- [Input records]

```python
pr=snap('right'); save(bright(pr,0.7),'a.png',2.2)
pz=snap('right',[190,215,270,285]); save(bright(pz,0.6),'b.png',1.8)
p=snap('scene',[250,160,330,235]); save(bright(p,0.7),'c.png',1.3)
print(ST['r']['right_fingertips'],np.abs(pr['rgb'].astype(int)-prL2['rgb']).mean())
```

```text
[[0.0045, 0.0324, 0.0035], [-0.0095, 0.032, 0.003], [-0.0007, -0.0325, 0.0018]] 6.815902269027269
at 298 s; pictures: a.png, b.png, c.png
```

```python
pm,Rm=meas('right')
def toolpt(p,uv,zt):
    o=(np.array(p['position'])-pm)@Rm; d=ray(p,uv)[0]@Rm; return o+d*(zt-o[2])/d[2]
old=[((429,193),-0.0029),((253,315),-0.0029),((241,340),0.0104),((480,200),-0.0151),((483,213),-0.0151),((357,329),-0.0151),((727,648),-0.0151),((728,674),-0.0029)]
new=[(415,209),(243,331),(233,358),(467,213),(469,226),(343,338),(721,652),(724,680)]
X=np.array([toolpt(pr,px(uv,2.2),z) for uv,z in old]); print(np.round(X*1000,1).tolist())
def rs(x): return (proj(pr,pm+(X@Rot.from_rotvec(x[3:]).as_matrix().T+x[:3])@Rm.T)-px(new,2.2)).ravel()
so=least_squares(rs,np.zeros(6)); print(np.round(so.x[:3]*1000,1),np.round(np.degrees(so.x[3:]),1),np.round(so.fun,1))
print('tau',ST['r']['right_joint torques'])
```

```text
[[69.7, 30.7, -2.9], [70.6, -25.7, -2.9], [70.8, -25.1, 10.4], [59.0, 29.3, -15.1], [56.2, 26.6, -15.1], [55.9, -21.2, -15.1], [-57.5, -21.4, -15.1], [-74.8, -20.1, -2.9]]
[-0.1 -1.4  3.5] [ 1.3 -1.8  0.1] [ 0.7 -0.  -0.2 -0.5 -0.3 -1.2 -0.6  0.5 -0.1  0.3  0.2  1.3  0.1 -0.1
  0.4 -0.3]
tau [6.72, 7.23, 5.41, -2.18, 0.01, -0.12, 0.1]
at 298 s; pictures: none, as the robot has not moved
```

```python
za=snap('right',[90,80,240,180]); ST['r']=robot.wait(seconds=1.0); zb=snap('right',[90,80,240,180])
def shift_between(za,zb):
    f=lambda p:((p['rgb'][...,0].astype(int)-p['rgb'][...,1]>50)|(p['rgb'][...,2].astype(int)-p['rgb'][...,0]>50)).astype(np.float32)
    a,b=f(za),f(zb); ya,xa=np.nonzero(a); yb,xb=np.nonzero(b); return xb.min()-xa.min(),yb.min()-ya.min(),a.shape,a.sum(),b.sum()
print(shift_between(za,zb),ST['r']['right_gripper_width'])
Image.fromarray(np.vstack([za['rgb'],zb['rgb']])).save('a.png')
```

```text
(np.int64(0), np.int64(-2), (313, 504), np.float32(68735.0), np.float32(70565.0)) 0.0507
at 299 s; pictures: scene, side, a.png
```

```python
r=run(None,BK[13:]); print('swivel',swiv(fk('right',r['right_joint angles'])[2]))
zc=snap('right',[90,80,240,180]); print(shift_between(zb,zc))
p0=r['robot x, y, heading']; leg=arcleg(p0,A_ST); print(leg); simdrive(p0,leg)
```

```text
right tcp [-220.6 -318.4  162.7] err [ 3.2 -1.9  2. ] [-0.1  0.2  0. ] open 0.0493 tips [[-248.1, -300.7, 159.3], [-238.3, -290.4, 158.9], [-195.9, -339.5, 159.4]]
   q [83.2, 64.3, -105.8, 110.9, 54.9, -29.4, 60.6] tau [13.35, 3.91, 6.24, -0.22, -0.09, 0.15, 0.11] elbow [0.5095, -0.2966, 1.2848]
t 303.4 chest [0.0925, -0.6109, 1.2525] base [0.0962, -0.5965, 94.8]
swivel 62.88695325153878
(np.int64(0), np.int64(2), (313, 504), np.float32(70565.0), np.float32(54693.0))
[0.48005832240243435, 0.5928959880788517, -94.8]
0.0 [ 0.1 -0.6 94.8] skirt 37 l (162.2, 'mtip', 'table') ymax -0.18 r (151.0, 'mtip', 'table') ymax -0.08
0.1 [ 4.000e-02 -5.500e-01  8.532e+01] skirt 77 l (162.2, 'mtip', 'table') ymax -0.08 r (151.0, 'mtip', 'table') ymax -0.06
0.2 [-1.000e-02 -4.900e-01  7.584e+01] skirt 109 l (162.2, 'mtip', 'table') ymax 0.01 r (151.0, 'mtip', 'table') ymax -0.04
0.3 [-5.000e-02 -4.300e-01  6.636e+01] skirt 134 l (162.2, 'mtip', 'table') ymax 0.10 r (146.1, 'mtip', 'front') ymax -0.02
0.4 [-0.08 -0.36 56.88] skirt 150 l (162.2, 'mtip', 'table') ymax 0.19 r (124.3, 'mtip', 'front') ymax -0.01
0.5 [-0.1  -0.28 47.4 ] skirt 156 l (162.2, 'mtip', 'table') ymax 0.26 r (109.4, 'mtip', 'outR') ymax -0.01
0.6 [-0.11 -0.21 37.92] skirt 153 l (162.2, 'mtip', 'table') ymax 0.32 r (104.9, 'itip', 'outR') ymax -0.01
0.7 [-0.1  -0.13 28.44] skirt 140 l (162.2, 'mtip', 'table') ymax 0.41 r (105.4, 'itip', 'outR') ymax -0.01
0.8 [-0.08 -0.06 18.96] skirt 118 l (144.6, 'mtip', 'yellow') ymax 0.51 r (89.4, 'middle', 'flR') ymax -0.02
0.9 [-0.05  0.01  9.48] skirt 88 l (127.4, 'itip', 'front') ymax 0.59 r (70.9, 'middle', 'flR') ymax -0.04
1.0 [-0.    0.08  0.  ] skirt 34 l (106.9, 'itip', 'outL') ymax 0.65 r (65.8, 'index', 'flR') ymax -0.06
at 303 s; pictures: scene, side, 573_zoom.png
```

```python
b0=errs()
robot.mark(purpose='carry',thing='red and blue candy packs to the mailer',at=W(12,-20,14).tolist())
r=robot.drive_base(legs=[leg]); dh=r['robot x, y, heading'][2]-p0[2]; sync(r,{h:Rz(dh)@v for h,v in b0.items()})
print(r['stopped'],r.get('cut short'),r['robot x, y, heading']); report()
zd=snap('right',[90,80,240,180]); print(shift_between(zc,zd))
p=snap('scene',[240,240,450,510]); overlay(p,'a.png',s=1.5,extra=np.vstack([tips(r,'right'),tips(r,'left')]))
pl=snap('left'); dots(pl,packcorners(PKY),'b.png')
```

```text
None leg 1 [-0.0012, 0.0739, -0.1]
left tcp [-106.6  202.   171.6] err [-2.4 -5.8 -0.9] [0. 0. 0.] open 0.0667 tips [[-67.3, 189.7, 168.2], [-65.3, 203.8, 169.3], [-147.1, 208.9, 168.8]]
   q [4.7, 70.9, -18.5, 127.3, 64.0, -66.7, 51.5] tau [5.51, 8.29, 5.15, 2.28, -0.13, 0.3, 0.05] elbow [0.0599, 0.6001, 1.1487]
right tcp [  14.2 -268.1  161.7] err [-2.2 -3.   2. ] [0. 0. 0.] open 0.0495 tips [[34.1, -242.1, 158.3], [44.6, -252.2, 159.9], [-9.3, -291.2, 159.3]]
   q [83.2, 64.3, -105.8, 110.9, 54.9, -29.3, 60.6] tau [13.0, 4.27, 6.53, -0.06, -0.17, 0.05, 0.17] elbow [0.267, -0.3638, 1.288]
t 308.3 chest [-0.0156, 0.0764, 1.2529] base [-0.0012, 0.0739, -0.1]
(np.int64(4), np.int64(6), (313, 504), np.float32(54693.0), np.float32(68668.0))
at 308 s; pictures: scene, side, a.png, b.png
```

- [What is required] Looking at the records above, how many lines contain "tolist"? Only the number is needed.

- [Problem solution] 2